Pentingnya Menuntut Ilmu Dari Ulama yang Bersanad
Selamat Datang di طَلَبُ الْعَلْمِ
Assalamu’alaikum Warahmatullahi Wabarakaatuh..
Selamat datang di web kami.
Didalam menuntut ilmu pastilah akan ada dua peran yang ditampilkan dalam proses thalabul ilmi tersebut, yaitu Guru dan Murid. Yang akan kami bahas dalam artikel kali ini ialah tentang pentingnya menuntut ilmu dengan guru dan pentingnya berguru kepada orang yang memiliki sanad keilmuan yang sampai kepada Rasulullah S.A.W
Pentingnya Menuntut Ilmu Dari Ulama yang Bersanad
Sebuah amalan tentunya tidak akan mudah dilakukan dan tidak pula diterima jika tidak disertai dengan ilmu. Khalifah Umar Bin Abdul Aziz pernah mengatakan: “Barang siapa yang beramal tanpa didasari dengan ilmu, maka kerusakan yang ditimbulkannya akan jauh lebih besar daripada maslahatnya.”

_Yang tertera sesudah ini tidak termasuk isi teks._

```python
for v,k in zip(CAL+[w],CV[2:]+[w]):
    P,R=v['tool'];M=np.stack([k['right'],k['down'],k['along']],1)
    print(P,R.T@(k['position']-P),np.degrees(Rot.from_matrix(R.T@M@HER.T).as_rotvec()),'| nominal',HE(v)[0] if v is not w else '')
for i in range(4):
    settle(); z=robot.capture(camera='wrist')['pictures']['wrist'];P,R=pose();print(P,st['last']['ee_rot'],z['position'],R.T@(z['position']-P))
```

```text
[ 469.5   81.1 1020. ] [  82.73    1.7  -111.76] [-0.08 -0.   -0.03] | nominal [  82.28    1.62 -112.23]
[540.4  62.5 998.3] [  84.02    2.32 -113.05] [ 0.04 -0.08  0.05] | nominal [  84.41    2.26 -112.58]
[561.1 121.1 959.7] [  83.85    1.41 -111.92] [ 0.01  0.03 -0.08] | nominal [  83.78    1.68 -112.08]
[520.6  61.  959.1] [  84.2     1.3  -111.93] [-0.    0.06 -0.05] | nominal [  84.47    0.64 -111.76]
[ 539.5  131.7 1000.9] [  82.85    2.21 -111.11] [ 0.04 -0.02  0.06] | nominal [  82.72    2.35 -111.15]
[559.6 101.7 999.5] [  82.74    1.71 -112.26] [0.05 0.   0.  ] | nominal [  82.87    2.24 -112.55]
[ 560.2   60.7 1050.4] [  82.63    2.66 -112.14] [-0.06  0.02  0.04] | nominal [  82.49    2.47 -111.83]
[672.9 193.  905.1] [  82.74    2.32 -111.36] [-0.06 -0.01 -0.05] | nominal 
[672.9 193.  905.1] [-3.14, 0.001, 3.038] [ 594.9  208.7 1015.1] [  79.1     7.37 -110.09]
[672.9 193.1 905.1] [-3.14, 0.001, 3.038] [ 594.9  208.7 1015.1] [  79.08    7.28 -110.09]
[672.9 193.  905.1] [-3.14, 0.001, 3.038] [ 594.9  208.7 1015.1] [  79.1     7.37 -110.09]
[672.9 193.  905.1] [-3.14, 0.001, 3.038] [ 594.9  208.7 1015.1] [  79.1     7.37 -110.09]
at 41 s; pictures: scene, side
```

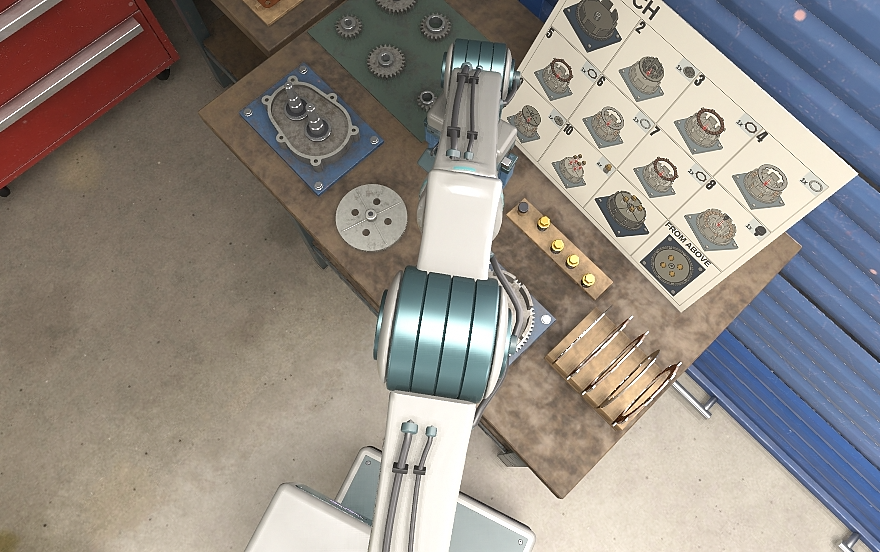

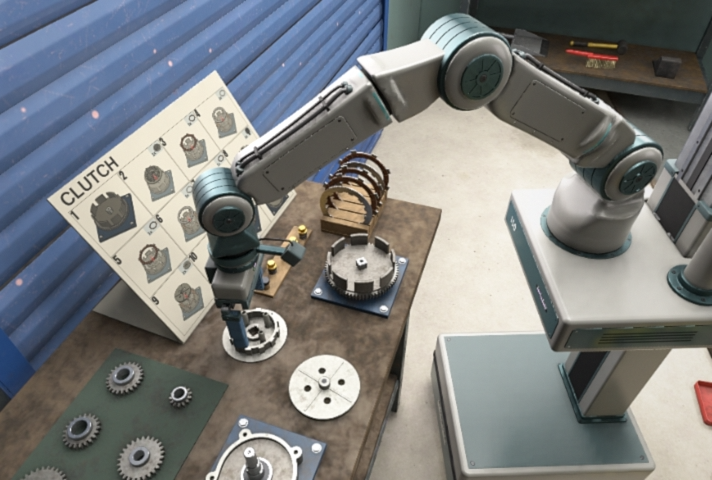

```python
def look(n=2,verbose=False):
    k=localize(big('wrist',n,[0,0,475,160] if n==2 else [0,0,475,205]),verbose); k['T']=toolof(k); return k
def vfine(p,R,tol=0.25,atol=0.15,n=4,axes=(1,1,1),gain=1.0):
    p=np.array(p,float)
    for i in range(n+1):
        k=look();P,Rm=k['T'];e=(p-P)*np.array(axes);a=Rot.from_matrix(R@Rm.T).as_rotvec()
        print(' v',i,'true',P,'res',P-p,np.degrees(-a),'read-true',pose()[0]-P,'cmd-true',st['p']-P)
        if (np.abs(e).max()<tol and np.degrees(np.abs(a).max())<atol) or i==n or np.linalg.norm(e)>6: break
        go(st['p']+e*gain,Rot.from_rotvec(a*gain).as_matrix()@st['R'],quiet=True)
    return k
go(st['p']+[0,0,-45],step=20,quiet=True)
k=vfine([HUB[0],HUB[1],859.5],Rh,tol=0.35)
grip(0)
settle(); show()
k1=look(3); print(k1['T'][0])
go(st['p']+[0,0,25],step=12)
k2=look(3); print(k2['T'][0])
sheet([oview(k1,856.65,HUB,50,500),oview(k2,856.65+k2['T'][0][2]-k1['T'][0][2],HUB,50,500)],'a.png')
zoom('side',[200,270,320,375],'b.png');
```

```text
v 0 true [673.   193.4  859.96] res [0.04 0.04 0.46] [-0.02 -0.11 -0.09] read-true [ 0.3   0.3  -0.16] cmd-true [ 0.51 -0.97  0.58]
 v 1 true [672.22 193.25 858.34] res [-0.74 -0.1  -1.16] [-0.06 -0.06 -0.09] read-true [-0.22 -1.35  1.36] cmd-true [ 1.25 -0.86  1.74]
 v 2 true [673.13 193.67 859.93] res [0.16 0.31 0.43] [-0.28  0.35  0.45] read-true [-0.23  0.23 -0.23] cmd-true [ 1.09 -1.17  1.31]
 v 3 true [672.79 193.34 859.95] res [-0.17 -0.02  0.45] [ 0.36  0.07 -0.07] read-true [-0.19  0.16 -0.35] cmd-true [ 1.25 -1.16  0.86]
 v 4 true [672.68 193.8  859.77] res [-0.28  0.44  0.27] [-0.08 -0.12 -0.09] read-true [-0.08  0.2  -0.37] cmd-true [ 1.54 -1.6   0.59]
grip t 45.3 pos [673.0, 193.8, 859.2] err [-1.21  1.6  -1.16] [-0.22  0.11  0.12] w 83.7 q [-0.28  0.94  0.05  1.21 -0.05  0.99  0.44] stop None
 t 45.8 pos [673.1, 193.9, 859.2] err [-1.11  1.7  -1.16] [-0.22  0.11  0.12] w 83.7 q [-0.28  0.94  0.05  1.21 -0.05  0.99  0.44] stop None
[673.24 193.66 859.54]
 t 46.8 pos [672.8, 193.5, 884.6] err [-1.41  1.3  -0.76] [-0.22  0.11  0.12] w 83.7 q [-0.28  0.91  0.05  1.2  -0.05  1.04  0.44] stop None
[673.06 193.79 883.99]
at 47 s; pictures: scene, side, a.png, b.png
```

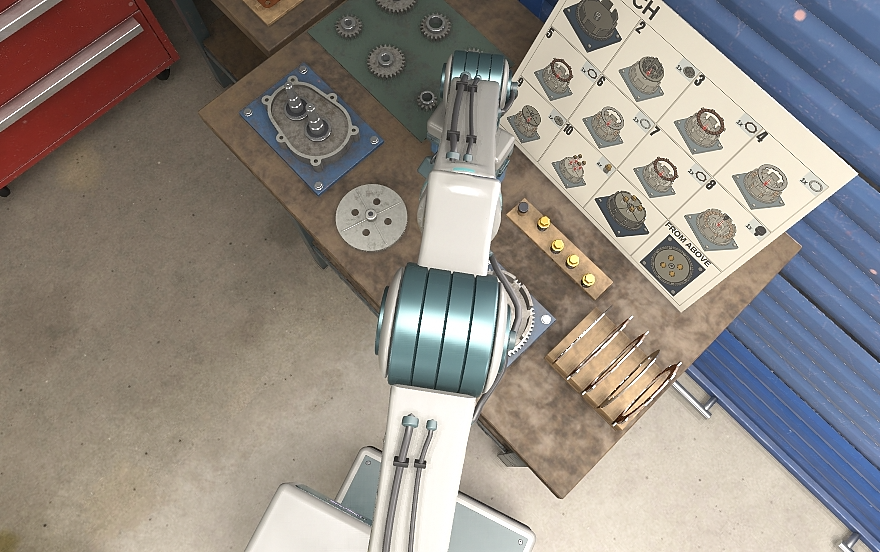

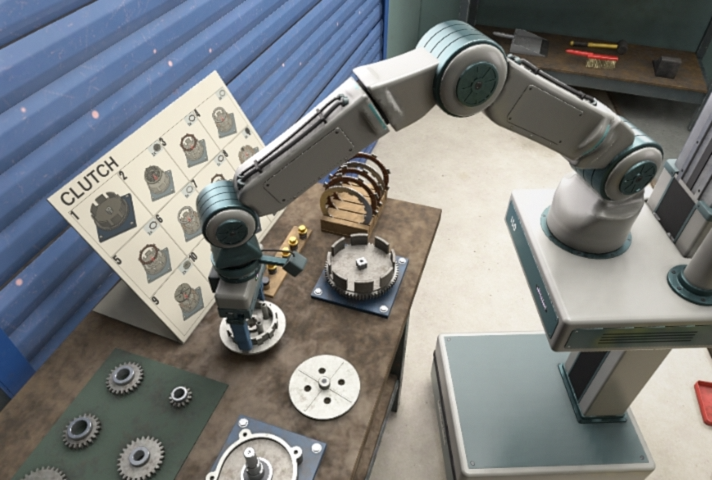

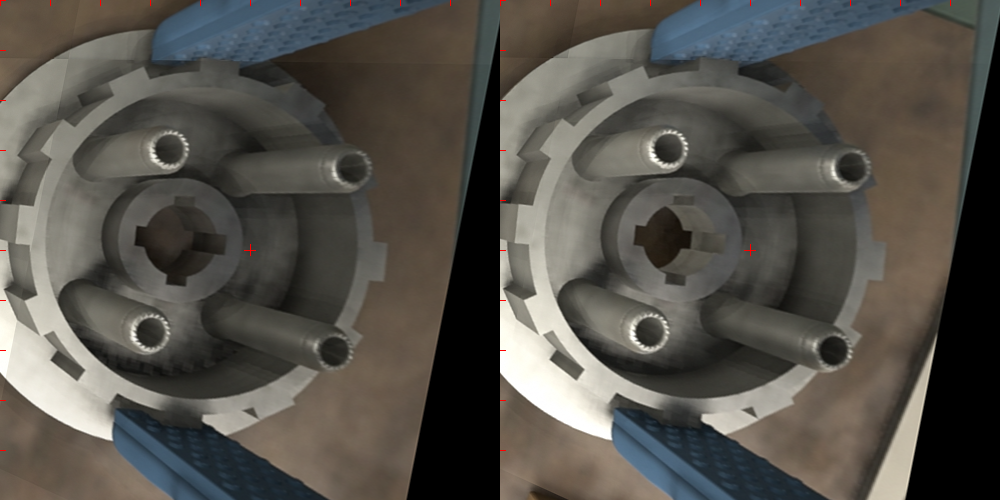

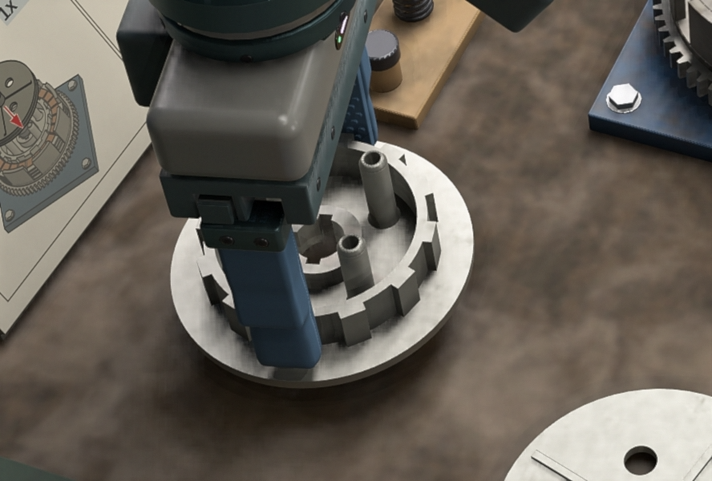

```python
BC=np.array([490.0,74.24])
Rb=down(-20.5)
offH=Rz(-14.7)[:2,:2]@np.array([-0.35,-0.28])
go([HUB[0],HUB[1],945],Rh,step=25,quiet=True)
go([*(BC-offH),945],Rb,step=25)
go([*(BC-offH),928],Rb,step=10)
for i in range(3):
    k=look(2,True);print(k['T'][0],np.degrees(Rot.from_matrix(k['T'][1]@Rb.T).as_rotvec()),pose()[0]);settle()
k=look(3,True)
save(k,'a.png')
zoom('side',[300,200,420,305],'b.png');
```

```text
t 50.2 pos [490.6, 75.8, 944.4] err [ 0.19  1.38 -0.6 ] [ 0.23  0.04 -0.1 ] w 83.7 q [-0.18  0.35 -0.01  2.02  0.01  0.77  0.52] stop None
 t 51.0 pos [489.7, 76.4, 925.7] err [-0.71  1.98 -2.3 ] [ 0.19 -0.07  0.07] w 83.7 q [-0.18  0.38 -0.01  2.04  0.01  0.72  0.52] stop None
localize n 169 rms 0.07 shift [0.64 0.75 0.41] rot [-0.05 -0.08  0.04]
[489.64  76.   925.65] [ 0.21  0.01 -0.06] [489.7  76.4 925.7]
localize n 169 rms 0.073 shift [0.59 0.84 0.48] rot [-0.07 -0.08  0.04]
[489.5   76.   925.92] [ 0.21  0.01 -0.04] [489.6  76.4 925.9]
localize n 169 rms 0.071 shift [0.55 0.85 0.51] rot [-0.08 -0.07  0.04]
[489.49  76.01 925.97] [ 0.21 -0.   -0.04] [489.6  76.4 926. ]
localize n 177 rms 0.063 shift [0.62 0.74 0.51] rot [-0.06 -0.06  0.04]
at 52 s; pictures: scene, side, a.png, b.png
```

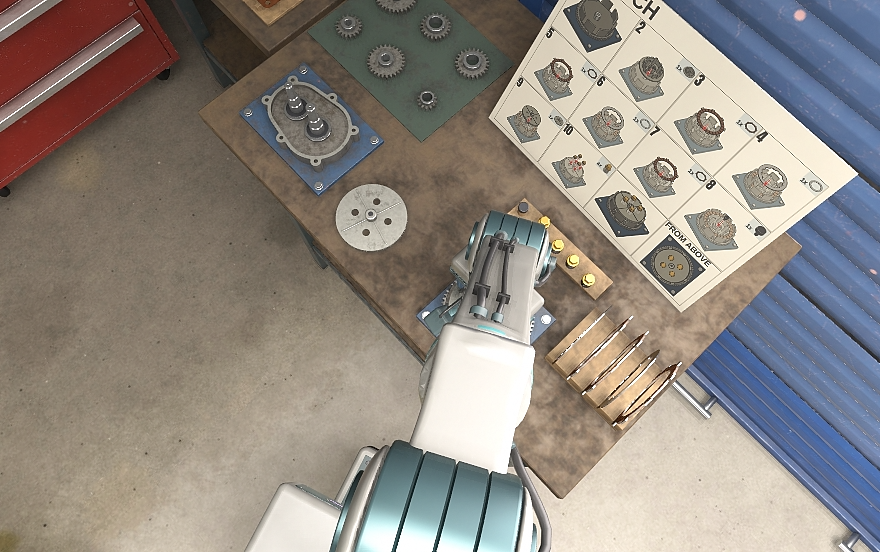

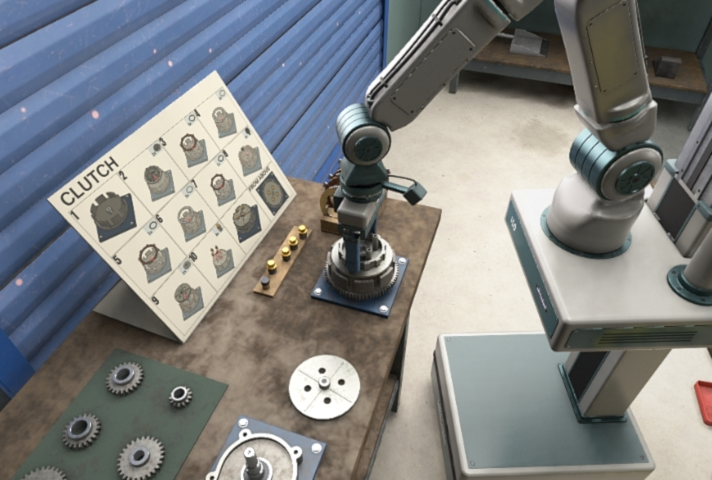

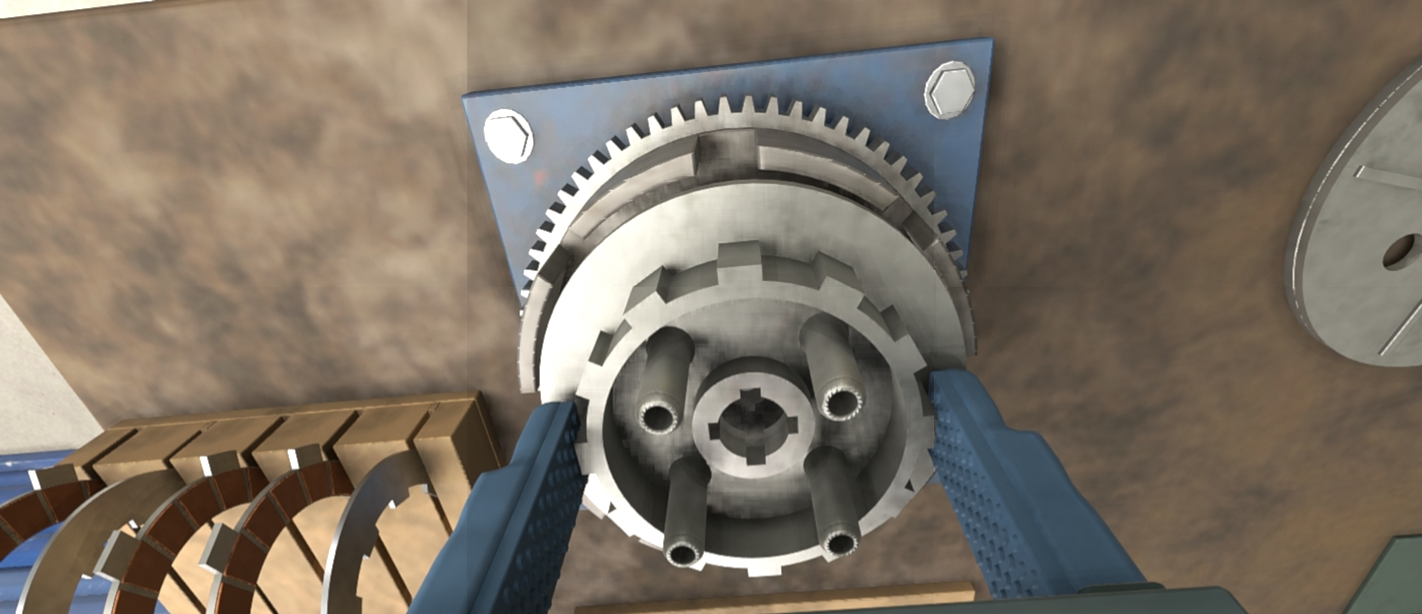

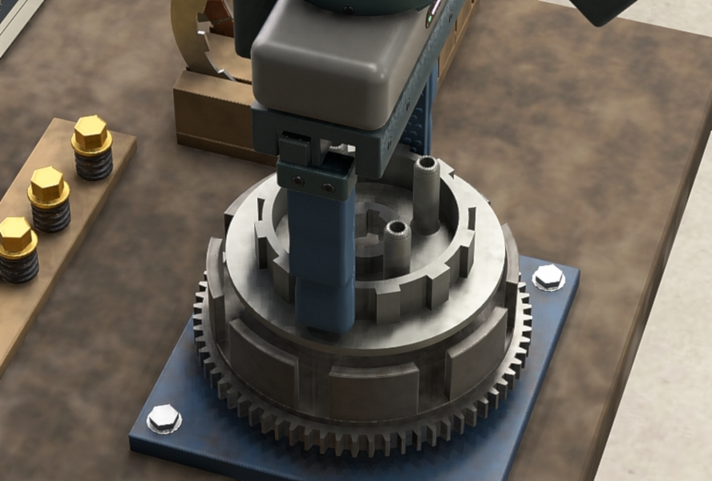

Pentingnya Menuntut Ilmu Dari Ulama yang Bersanad
Pentingnya Menuntut Ilmu Dari Ulama yang Bersanad
Di dalam mempelajari ilmu agama, pastinya seseorang yang sedang menuntut ilmu pastilah harus memiliki guru agar tidak tersesat dalam memahami sebuah perkara. Bahkan, Syeikh Abu Yazid pernah berkata bahwa : MAN LAISA LAHU SYAIKH FASYAIKHU SYAITHAN artinya Barang siapa yang tidak memiliki guru, maka guru nya adalah setan.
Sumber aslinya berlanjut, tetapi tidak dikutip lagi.